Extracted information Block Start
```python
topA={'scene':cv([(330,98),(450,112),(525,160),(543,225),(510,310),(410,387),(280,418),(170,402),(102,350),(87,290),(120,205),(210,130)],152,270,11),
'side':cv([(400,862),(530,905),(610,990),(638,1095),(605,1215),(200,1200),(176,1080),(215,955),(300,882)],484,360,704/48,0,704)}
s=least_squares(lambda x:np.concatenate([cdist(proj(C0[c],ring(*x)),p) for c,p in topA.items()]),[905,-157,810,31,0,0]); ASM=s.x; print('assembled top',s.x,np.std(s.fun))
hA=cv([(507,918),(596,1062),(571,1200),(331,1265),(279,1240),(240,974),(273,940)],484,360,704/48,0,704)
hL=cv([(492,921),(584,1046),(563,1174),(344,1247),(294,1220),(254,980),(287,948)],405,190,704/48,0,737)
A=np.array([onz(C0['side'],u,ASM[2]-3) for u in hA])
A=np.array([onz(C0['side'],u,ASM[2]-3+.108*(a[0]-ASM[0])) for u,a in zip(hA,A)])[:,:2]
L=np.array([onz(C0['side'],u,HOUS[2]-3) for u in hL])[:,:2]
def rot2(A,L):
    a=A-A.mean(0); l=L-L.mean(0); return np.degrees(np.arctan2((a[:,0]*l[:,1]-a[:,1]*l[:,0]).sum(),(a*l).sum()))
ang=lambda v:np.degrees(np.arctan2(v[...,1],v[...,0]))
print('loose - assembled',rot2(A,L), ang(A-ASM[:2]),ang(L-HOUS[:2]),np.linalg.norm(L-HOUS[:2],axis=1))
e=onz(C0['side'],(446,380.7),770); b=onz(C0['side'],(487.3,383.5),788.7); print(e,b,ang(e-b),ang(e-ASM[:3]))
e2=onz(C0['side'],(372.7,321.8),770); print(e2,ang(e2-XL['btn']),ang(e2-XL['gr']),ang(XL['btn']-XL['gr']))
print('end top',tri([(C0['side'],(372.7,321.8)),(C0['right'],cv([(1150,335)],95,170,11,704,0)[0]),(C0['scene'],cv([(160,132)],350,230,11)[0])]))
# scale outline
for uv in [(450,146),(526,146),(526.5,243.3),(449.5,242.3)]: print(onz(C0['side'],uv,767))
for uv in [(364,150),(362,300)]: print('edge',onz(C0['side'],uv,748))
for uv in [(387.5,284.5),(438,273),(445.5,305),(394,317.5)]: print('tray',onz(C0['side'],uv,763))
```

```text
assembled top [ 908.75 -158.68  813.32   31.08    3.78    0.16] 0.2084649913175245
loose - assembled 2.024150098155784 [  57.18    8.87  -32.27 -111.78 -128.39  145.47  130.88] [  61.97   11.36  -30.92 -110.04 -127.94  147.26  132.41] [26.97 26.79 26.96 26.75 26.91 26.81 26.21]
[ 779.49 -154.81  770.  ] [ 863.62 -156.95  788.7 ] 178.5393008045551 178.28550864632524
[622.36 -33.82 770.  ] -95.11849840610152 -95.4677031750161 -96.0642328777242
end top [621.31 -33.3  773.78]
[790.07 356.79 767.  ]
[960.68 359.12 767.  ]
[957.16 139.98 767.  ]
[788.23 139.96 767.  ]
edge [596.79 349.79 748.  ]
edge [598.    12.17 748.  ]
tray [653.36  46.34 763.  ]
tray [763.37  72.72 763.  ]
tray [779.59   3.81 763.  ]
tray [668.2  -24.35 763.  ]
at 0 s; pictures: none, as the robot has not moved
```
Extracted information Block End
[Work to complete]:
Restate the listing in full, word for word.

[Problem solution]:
```python
topA={'scene':cv([(330,98),(450,112),(525,160),(543,225),(510,310),(410,387),(280,418),(170,402),(102,350),(87,290),(120,205),(210,130)],152,270,11),
'side':cv([(400,862),(530,905),(610,990),(638,1095),(605,1215),(200,1200),(176,1080),(215,955),(300,882)],484,360,704/48,0,704)}
s=least_squares(lambda x:np.concatenate([cdist(proj(C0[c],ring(*x)),p) for c,p in topA.items()]),[905,-157,810,31,0,0]); ASM=s.x; print('assembled top',s.x,np.std(s.fun))
hA=cv([(507,918),(596,1062),(571,1200),(331,1265),(279,1240),(240,974),(273,940)],484,360,704/48,0,704)
hL=cv([(492,921),(584,1046),(563,1174),(344,1247),(294,1220),(254,980),(287,948)],405,190,704/48,0,737)
A=np.array([onz(C0['side'],u,ASM[2]-3) for u in hA])
A=np.array([onz(C0['side'],u,ASM[2]-3+.108*(a[0]-ASM[0])) for u,a in zip(hA,A)])[:,:2]
L=np.array([onz(C0['side'],u,HOUS[2]-3) for u in hL])[:,:2]
def rot2(A,L):
    a=A-A.mean(0); l=L-L.mean(0); return np.degrees(np.arctan2((a[:,0]*l[:,1]-a[:,1]*l[:,0]).sum(),(a*l).sum()))
ang=lambda v:np.degrees(np.arctan2(v[...,1],v[...,0]))
print('loose - assembled',rot2(A,L), ang(A-ASM[:2]),ang(L-HOUS[:2]),np.linalg.norm(L-HOUS[:2],axis=1))
e=onz(C0['side'],(446,380.7),770); b=onz(C0['side'],(487.3,383.5),788.7); print(e,b,ang(e-b),ang(e-ASM[:3]))
e2=onz(C0['side'],(372.7,321.8),770); print(e2,ang(e2-XL['btn']),ang(e2-XL['gr']),ang(XL['btn']-XL['gr']))
print('end top',tri([(C0['side'],(372.7,321.8)),(C0['right'],cv([(1150,335)],95,170,11,704,0)[0]),(C0['scene'],cv([(160,132)],350,230,11)[0])]))
# scale outline
for uv in [(450,146),(526,146),(526.5,243.3),(449.5,242.3)]: print(onz(C0['side'],uv,767))
for uv in [(364,150),(362,300)]: print('edge',onz(C0['side'],uv,748))
for uv in [(387.5,284.5),(438,273),(445.5,305),(394,317.5)]: print('tray',onz(C0['side'],uv,763))
```

```text
assembled top [ 908.75 -158.68  813.32   31.08    3.78    0.16] 0.2084649913175245
loose - assembled 2.024150098155784 [  57.18    8.87  -32.27 -111.78 -128.39  145.47  130.88] [  61.97   11.36  -30.92 -110.04 -127.94  147.26  132.41] [26.97 26.79 26.96 26.75 26.91 26.81 26.21]
[ 779.49 -154.81  770.  ] [ 863.62 -156.95  788.7 ] 178.5393008045551 178.28550864632524
[622.36 -33.82 770.  ] -95.11849840610152 -95.4677031750161 -96.0642328777242
end top [621.31 -33.3  773.78]
[790.07 356.79 767.  ]
[960.68 359.12 767.  ]
[957.16 139.98 767.  ]
[788.23 139.96 767.  ]
edge [596.79 349.79 748.  ]
edge [598.    12.17 748.  ]
tray [653.36  46.34 763.  ]
tray [763.37  72.72 763.  ]
tray [779.59   3.81 763.  ]
tray [668.2  -24.35 763.  ]
at 0 s; pictures: none, as the robot has not moved
```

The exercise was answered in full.